Разве командир должен искать дорогу? Нет, не должен. Но все-таки трудно представить себе, чтоб лейтенант согласился сидеть в танке, а она пошла бы искать дорогу. Никто из всей бригады не позволил бы себе так сделать.
Какие они все хорошие!
Когда жили в землянках, насквозь промерзших, они отгородили ее койку плащ-палаткой, но было очень холодно, и она стала накрываться этой плащ-палаткой. Когда нужно, она говорила: «Закройте глаза», — и все закрывали глаза. И как скоро все привыкли к ней! Вот Мельников сказал как-то:
— Петлюк, пошли в деревню, там, говорят, девчата интересные. — И тут же рассердился на себя и назвал ее недоразумением.
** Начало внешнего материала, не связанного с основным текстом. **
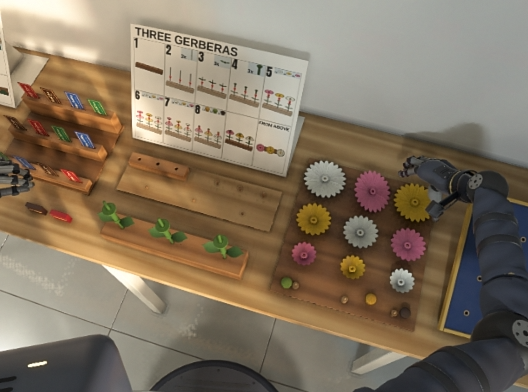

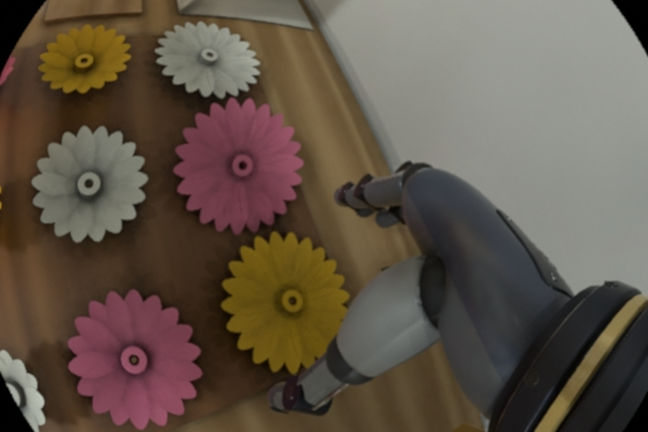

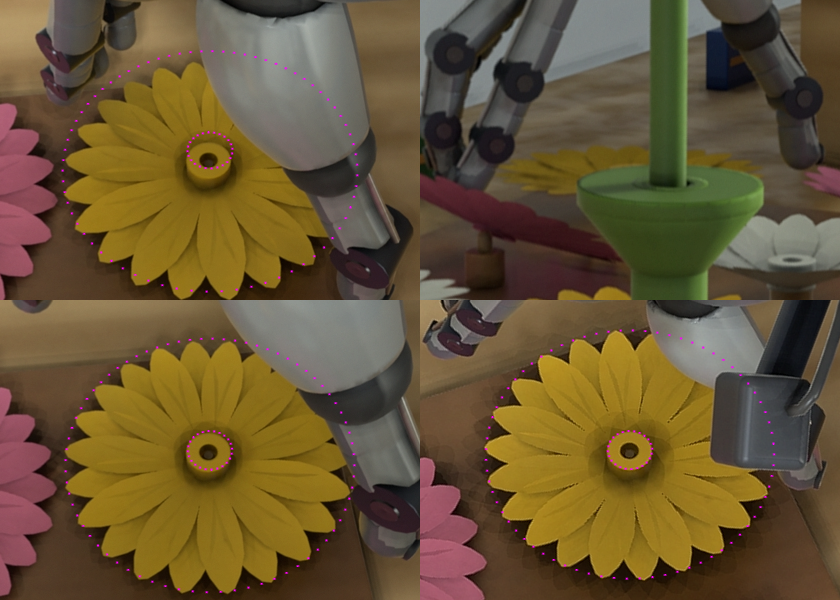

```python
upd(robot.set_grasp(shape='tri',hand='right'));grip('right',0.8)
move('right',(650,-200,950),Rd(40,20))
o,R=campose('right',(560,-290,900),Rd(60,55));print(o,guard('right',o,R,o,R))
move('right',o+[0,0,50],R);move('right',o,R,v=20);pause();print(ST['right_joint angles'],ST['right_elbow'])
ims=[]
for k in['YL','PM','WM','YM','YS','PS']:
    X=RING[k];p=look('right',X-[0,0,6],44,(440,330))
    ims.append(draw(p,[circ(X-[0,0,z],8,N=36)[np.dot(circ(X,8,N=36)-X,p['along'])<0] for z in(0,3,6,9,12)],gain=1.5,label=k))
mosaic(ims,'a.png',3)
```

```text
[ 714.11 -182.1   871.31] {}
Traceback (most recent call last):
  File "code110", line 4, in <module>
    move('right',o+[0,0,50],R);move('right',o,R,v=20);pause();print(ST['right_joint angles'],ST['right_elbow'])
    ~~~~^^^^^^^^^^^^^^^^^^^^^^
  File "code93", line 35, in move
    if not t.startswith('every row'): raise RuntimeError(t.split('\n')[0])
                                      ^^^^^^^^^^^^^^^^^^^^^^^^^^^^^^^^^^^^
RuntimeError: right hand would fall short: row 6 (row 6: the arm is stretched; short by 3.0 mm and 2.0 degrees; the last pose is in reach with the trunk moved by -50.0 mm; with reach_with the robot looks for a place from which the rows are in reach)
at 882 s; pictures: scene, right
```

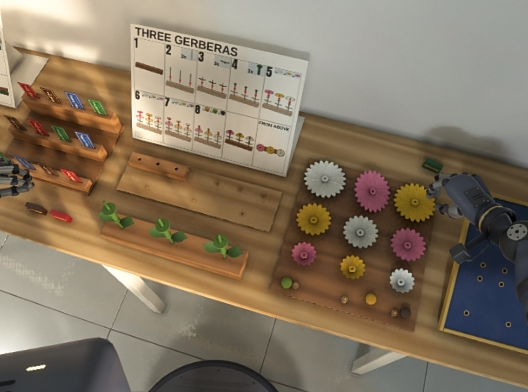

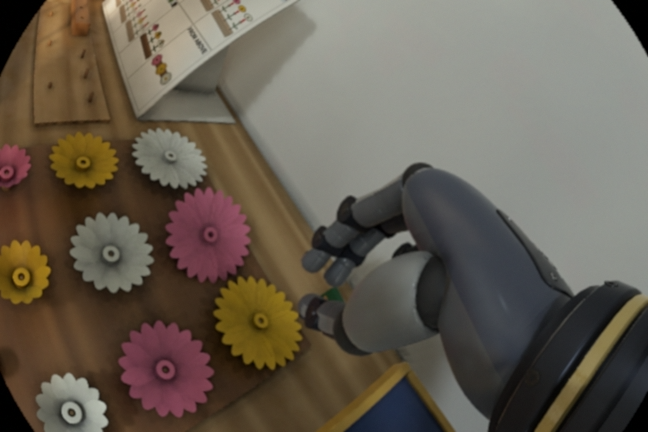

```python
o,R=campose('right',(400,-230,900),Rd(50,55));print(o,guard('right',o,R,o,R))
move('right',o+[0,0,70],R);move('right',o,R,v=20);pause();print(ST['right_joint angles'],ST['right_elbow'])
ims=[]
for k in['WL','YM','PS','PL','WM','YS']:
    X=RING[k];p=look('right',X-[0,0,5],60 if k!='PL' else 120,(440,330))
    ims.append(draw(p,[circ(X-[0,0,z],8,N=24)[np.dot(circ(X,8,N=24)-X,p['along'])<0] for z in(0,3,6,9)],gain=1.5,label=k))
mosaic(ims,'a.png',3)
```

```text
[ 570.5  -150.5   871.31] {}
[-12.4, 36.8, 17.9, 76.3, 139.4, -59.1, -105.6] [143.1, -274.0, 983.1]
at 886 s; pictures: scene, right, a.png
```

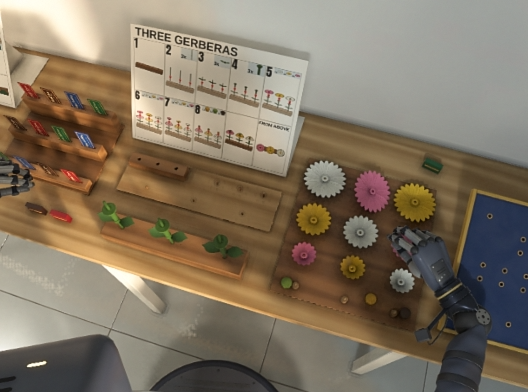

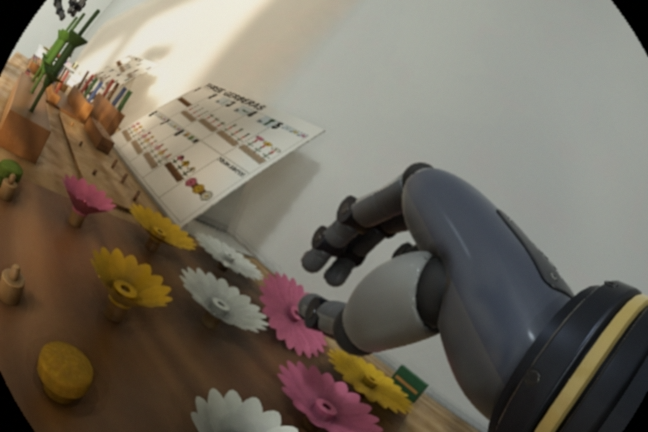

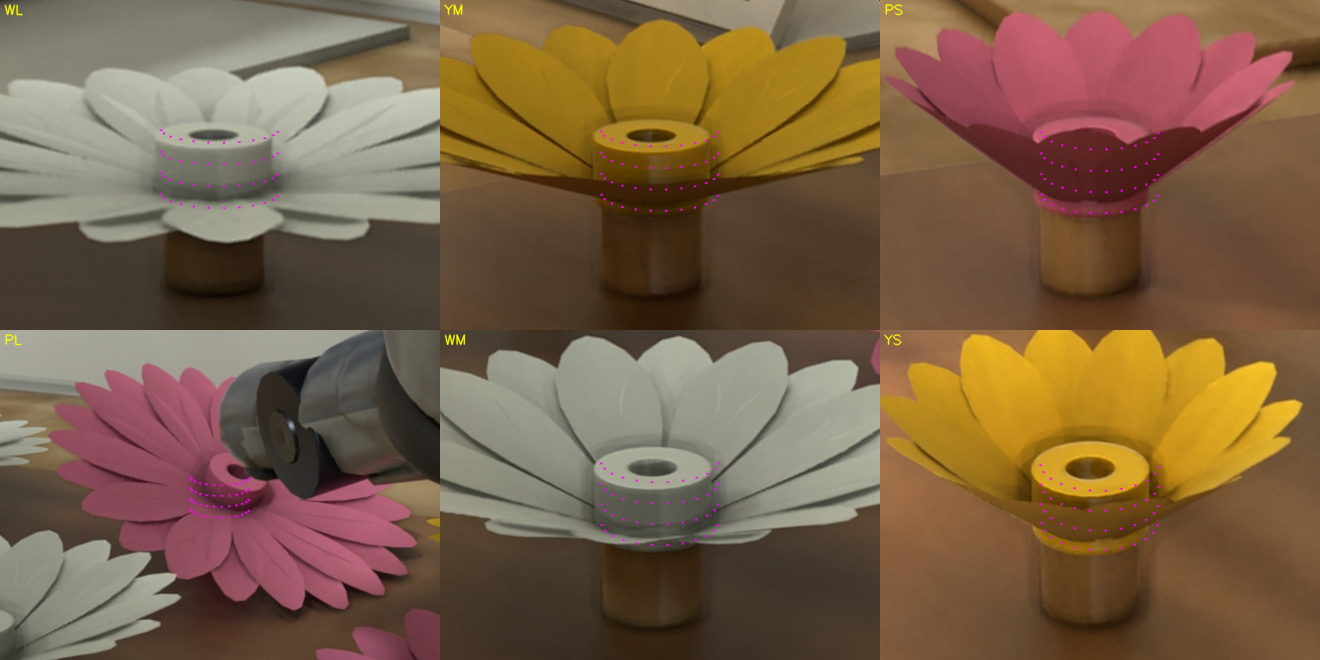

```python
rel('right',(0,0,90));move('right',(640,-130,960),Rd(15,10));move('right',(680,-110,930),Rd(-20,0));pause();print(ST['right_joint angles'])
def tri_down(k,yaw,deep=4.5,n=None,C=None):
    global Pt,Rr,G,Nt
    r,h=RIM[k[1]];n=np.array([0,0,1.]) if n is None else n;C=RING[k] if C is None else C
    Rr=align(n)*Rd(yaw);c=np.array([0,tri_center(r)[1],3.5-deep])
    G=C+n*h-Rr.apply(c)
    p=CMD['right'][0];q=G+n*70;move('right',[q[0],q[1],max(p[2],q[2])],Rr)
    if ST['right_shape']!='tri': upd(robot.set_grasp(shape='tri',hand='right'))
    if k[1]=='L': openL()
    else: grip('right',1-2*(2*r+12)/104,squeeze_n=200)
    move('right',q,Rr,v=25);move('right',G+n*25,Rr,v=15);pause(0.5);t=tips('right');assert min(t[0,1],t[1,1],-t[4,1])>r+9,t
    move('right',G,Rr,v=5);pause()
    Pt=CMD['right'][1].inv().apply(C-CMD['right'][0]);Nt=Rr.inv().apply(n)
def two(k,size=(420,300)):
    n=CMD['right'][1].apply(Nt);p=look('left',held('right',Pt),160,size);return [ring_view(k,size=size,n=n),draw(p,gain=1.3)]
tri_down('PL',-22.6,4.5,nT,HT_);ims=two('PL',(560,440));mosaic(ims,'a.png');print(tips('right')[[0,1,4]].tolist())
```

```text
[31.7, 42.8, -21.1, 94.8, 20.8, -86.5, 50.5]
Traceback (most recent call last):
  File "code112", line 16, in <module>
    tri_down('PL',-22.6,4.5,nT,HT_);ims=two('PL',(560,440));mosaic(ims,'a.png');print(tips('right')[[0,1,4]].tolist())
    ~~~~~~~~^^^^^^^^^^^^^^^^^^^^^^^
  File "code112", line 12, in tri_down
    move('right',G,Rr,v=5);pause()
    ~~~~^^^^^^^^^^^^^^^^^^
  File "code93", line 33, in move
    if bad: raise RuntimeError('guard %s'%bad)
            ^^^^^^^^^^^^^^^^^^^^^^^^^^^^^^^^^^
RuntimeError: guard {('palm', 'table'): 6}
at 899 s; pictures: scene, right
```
А она вовсе не недоразумение. Только ей труднее всех. У каждого из них есть приятель, друг. Только у нее никого нет. Она не может ничего сказать одному, чтобы этого не слышали все другие. Она должна быть или одна, или со всеми. И когда к ней кто-нибудь относился со всей искренней добротой и заботливостью, просто по-человечески свойственной ему, она пугалась этого, как зла, и грубо отталкивала. Потом ей было очень тяжело, но еще тяжелее было, если б она хоть раз поступила иначе.
Потом она перестала думать и прислушалась.
В небе возник бормочущий, задыхающийся звук. Он становился все громче и громче. Но не приближался по горизонтали, а, казалось, спускался, словно на ниточке, откуда-то сверху, гудя, как гигантский волчок.
Падающая бомба визжит, как страдающее животное. Разрыв — мгновение, когда ты, настигнутый страшным толчком, словно уходишь из самого себя и потом медленно возвращаешься, замирая от сознания, что тело твое стало другим и, может быть, уже никуда не годится. Но это ощущение имеет начало и конец. Тянущемуся вою бомбы, казалось, нет ни начала, ни конца.
Можно быть очень храбрым человеком, но никогда не привыкнуть к этому, и с каждым разом будешь переживать все со свежестью и полнотой чувств необыкновенной.
Сначала она сидела, сжав голову ладонями. Потом вдруг вцепилась в ручки люка и стала открывать его. Она понимала, что делает то, чего делать нельзя. Она понимала: нельзя открывать люк, потому что броня предохранит ее от мелких осколков и тяжелых ударов каменно-смерзшейся земли. Но она не могла сидеть и ждать, когда все вокруг сомкнется и ее сдавит в исковерканных листах стали и она будет умирать в удушающей тесноте. Чтоб отделаться от этого удушья, она стала открывать люк, желая видеть хотя бы снег, хотя бы кусты и пространство.